Oil mixed as OPEC boost countered by Libyan problem

Crude benchmarks set for weekly gains after Riyadh asked allies to stick to quotas


Reuters September 18, 2020
Brent crude LCOc1 was down $0.17 at $43.13 a barrel by 1321 GMT. PHOTO: REUTERS

LONDON:

Oil prices were mixed on Friday after Libyan commander Khalifa Haftar said a blockade on Libyan oil exports would be lifted for one month, countering more bullish signals from a meeting of the Organisation of the Petroleum Exporting Countries (OPEC) on Thursday.

Brent crude LCOc1 was down $0.17 at $43.13 a barrel by 1321 GMT while US oil futures CLc1 ticked up $0.06 to $41.03.

The benchmarks were still set for weekly gains after Hurricane Sally cut US production, Saudi Arabia pressed allies to stick to production quotas and banks including Goldman Sachs predicted a supply deficit.

Pre-blockade Libya was producing around 1.2 million barrels per day (bpd), compared with just over 100,000 bpd now. It is unclear how quickly Libya could ramp up production.

Earlier, Goldman Sachs predicted a market deficit of three million bpd by the fourth quarter and reiterated its target for Brent to reach $49 by the end of the year and $65 by the third quarter of 2021.

Swiss bank UBS also pointed to the possibility of undersupply, forecasting Brent would rise to $45 a barrel in the fourth quarter and to $55 by mid-2021.

OPEC and other producers, a group known as OPEC+, are cutting output by 7.7 million bpd and stressed at a meeting on Thursday that it would take action against members not complying with the deal.

“We think (OPEC+) will put on hold plans to taper the cut down to 5.8 million bpd ... when the entire group convenes again in December,” RBC analysts said.

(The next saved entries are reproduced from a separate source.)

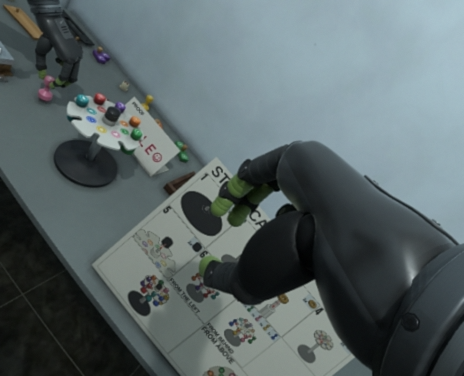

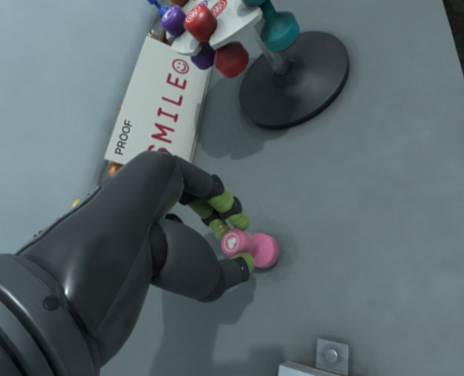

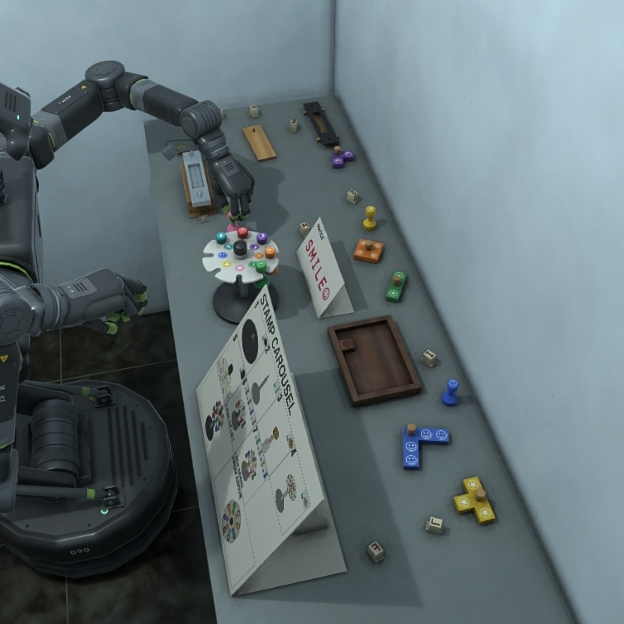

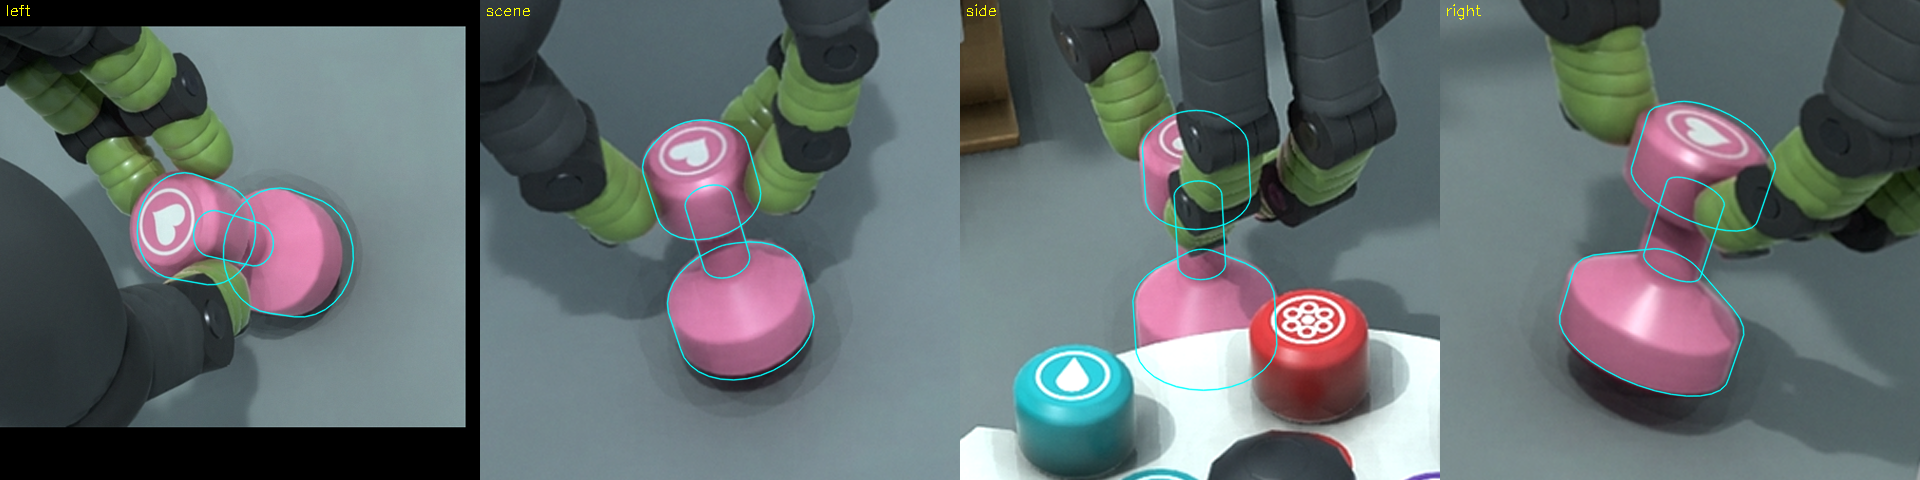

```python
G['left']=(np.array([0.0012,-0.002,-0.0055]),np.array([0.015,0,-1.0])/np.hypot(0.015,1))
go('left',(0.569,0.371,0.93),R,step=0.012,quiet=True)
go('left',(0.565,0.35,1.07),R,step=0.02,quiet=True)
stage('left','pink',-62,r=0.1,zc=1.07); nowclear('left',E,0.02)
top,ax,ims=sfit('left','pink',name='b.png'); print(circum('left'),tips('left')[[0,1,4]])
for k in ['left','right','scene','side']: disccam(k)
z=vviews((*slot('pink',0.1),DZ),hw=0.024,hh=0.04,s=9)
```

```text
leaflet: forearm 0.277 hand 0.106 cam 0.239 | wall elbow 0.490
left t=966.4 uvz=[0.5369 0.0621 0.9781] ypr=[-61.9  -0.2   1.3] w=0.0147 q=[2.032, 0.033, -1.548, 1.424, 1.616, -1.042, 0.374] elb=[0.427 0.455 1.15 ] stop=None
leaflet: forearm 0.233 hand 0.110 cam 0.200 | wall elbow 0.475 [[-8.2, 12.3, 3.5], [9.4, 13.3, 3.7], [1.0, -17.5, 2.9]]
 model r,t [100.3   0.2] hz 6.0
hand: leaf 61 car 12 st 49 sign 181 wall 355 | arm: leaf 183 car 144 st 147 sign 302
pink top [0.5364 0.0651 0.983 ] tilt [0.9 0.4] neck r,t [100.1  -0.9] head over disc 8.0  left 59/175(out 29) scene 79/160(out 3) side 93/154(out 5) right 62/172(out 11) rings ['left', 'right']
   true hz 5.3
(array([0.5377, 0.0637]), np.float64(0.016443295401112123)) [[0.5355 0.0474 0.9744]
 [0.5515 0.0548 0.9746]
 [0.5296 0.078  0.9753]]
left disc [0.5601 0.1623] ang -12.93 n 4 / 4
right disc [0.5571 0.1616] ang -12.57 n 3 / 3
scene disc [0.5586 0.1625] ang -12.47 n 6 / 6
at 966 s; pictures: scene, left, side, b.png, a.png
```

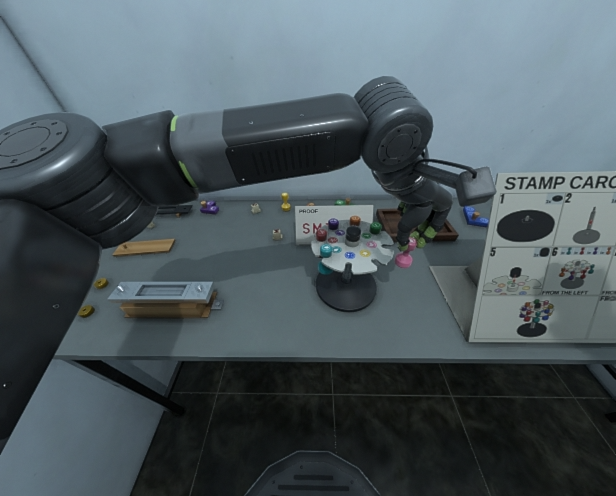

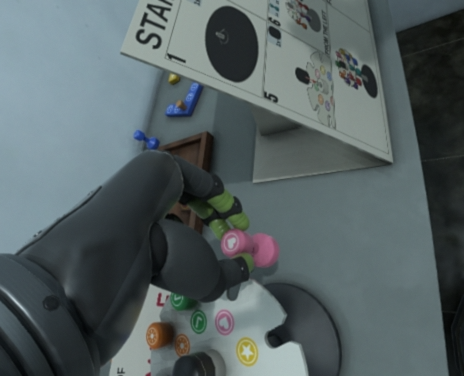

Saudi Arabia said an earlier meeting was possible if oil prices fell alongside demand because of a second wave of coronavirus cases.

“The market now feels the ground more stable to maintain $40+ price levels,” said Rystad’s Head of Oil Markets Bjornar Tonhaugen.

In the Gulf of Mexico, US producers started rebooting rigs following a five-day closure due to Hurricane Sally.

A tropical depression in the western part of the Gulf of Mexico could become a hurricane in the next few days, potentially threatening more oil facilities.